Я ничего не подозревал, но сердце забилось чаще и трепетное волнение охватило все мое существо. Я собирался уже ответить твердым отказом, но в это время из-за полурастворенной двери палаты на меня смотрело и словно молило встревоженное лицо моей матери. Вместо ответа сестре милосердия я только радостно улыбнулся, с трудом приподнялся на постели и протянул вперед руки… В этот момент ко мне быстро подошла, почти подбежала мать, порывисто обняла меня и начала крепко-крепко целовать, шепча:
– Бедный, бедный, хороший мой… Ну, слава богу, хоть жив… Господи, как я счастлива!
И при этом теплые радостные слезы катились у нее из глаз и блестящими струйками сбегали по ее доброму, морщинистому лицу…
В тот же день утренним поездом мы выехали из Ровно, а вечером я уже лежал на чистой, мягкой постели в своей уютной, хорошенькой комнатке, освещенной нежным розовым светом ночного фонаря, а вокруг меня расположились счастливая мать и две милые сестренки, немного испуганные, но довольные, что опять увидели своего дорогого Володю.

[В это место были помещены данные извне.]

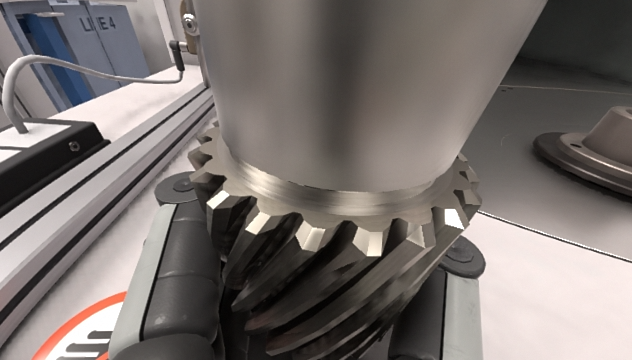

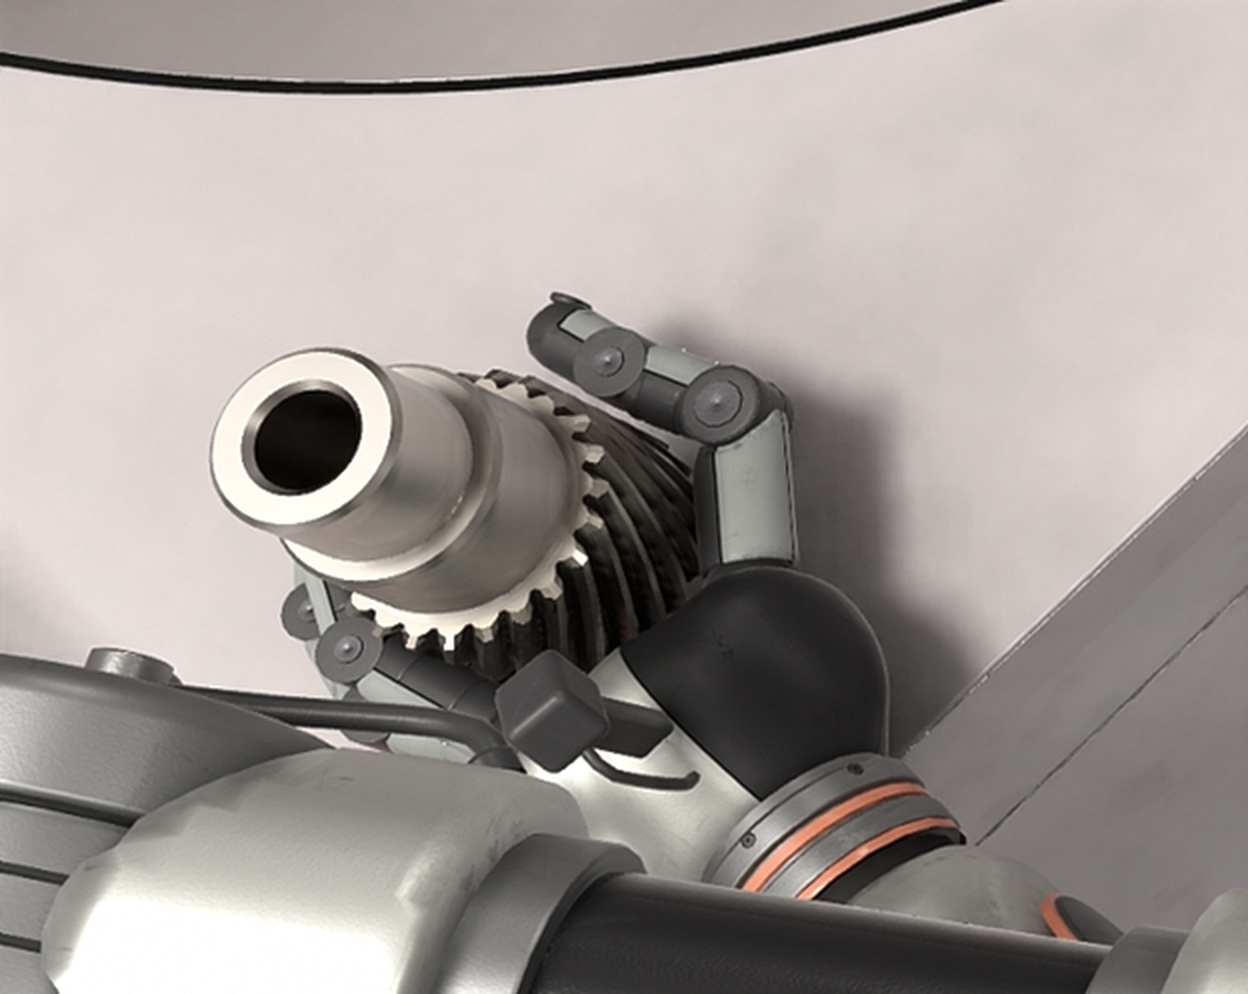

Тихо и безмятежно-спокойно у меня было на душе, как будто ангел мира и любви слетел туда с неба. Но не потухла во мне искра, так недавно еще пылавшая боевым огнем; кровь, разгоряченная жарким боем, еще не остыла, и одна мысль, острая и назойливая, стояла передо мной: подлечить свою рану и скорее-скорее броситься туда, в эту страшную, но заманчивую бездну, где потрясают землю громы орудий, где льется потоками человеческая кровь, где стонут, страдают и умирают сотни тысяч людей, где приносится великая искупительная жертва…
Глава II
Под Краковом
Никогда в своей жизни я не был так счастлив, как именно в эти дни, проведенные дома после моего первого ранения. Несмотря на ноющую боль в ноге и упадок сил, я чувствовал глубокое нравственное удовлетворение от сознания исполненного честно долга и принесенной жертвы. Каждый день меня навещали мои близкие и знакомые, которые своим вниманием старались облегчить мои страдания. В каждом их слове, в каждом поступке чувствовались уважение ко мне, к моей ране и тайный трепет перед грозными событиями, разразившимися над миром. На столе у моего изголовья постоянно стоял букет живых цветов, наполнявших нежным ароматом мою скромную, но уютную комнату. О, это были дни моего торжества! Часто по вечерам, после ухода гостей, ко мне приходила мама, садилась на мою постель и, глядя своими чистыми, кроткими глазами, молча гладила мои волосы. Потом, видя мое исхудалое, бледное лицо, она не выдерживала, клала свою голову мне на грудь и тихонько плакала, говоря:
– Бедный мой мальчик! Ты больше не поедешь… Бог сохранил тебя для нас!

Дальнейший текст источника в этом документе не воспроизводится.